Along with that, any art used to decorate kinky events would not focus on submissive women! In a perfect world, we’d be able to handle the bizarre and apparently terrifying idea that there are straight women in the scene who might enjoy looking at pictures of men.

Speaking of kinky events, in my ideal scene women would feel just as comfortable coming to a party in basic black as men do. Fuck the idea that women owe the scene (and the world) a sexy display for daring to take up space. There wouldn’t be any pressure to play in public, either. People who’ve never played at a party would be taken just a seriously as people who play in public every chance they get.

And finally, the big one. The ideal scene would be free of systemic abuse. I know that a certain number of assholes are always going to find their way into the scene, but an ideal scene would root them out quickly and actually support their victims. This, I’m sad to say, is the hardest one for me to envision.
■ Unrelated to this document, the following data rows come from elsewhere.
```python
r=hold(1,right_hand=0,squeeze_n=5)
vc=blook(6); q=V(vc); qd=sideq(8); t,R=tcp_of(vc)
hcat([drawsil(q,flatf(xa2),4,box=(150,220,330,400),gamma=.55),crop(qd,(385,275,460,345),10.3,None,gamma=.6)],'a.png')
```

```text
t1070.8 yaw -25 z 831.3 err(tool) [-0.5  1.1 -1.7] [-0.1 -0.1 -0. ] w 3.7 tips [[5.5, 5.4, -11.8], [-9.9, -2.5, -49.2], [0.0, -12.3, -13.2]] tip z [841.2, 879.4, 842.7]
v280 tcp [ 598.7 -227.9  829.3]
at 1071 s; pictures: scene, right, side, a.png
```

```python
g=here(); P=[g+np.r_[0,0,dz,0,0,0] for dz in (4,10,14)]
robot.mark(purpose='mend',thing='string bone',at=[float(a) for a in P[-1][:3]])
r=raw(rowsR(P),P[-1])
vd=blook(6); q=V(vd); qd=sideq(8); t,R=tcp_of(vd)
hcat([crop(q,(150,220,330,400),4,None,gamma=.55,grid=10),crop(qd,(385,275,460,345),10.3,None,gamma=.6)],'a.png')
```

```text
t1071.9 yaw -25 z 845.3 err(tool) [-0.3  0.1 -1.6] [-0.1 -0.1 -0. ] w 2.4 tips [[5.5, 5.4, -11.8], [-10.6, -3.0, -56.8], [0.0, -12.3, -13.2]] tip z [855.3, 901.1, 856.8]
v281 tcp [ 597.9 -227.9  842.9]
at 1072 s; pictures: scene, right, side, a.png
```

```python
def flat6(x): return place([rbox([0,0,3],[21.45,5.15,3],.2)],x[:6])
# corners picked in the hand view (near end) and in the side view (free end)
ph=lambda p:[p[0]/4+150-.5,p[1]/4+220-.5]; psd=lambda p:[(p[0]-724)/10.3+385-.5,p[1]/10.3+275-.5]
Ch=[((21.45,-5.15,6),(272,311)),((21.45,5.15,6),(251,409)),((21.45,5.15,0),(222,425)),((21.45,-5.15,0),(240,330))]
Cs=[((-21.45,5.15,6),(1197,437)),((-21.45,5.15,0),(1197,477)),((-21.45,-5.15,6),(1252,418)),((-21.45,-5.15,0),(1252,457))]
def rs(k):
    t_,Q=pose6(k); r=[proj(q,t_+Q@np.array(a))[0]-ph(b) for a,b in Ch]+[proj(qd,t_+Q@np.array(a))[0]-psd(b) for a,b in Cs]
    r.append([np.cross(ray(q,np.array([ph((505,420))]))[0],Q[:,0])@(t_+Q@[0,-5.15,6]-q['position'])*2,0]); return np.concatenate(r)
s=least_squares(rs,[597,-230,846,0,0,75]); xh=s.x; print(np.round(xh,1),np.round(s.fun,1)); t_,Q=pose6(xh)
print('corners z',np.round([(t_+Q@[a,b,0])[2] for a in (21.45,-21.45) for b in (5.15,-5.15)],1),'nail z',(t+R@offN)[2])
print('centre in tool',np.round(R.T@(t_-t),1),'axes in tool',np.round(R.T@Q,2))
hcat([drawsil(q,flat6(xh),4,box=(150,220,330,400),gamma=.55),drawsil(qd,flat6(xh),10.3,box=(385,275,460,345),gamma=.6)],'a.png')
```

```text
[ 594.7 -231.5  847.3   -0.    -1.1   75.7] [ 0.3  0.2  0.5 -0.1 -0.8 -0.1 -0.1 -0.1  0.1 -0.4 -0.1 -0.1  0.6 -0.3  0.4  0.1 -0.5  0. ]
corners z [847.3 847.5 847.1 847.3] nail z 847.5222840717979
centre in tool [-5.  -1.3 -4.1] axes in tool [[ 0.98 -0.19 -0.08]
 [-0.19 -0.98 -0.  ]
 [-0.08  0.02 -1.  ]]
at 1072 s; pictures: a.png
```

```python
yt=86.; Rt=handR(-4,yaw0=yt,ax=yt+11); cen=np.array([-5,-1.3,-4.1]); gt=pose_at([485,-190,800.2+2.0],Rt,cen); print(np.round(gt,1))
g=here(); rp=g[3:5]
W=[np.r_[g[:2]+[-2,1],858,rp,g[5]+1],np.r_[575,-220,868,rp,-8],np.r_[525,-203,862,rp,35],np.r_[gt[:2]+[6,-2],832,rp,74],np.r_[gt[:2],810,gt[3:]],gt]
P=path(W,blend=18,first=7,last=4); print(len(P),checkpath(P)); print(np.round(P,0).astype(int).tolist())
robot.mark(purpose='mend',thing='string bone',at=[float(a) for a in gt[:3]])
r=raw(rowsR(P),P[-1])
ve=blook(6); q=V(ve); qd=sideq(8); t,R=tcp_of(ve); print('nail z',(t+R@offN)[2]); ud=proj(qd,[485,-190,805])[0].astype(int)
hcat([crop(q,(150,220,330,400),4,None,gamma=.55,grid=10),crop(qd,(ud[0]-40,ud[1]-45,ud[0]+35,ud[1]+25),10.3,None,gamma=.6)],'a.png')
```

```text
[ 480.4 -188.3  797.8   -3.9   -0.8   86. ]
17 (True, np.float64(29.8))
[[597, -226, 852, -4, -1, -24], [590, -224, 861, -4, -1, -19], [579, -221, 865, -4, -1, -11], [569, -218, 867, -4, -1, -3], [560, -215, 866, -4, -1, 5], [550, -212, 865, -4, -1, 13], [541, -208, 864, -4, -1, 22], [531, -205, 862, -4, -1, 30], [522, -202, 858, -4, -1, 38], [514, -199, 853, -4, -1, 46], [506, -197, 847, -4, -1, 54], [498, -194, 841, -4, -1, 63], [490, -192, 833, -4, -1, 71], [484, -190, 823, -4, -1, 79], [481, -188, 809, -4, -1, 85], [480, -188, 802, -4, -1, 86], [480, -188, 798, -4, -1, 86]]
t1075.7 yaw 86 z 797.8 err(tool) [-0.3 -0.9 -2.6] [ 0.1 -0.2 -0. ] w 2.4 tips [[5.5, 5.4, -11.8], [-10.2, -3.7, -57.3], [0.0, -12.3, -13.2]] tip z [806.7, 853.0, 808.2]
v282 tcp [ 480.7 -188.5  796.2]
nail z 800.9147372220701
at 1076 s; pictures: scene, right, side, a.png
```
Between the idea that the scene is the only place to meet other kinky people, our natural attachment to social status and fear of rocking the boat, and our whole society’s massively fucked up ideas about abuse, a scene that doesn’t tolerate abuse is tough to even imagine.

But to take a stab at it, I think a safe scene would take everyone’s stories seriously. Even if it’s uncomfortable, even if the accused is a friend, we would listen when someone says that they didn’t feel good about what happened. We would have official anti-harassment policies to take away the excuse that ‘I didn’t know’ and to show people that abuse is taken seriously. We would strictly enforce respect for social consent at absolutely all of our events, no matter how casual. By social consent I mean that it should not be necessary to tell a person “No” more than once, whether that no is “No, I don’t want to do a take-down scene with you” or “No, I don’t want to sit beside you.”

Once we hear about anyone’s boundaries being disrespected, we would fucking well act on it. No, I’m not saying we should go on a witch hunt every time we hear about a scene not going perfectly, but when we do hear about something, we react appropriately. If that’s just a jerk who had to be told no twice before he respected it, we have a talk with him about how he can push people’s boundaries or he can continue to be welcome in the scene, but not both. If that’s a case of rape or assault, we ban the abuser until they turn themselves in to the police, do their time, confess fully to everything they’ve done wrong, and show a thorough understanding of why it was wrong. Even then, we would only tolerate the presence of a thoroughly reformed abuser if their victim/s were completely comfortable with them being back in the scene.

While I do think it’s important for people who fuck up to be able to redeem themselves, that redemption can never be more important than the people who have been hurt. We should never let geek social fallacies be more important than the well being of people in the scene, either. Even if someone hasn’t actually touched anyone inappropriately or pressured them to play, we really do need to exclude people for being assholes. Like Naamah said in a comment:

Why the FUCK should I feel safe in a group that allows people like that to remain?!

Whether it’s sexism, racism, ableism, or just general douchebaggery, by letting assholes roam freely we’re telling people that they should not feel safe here. Fuck that noise.

What about you, readers? What would your ideal scene look like?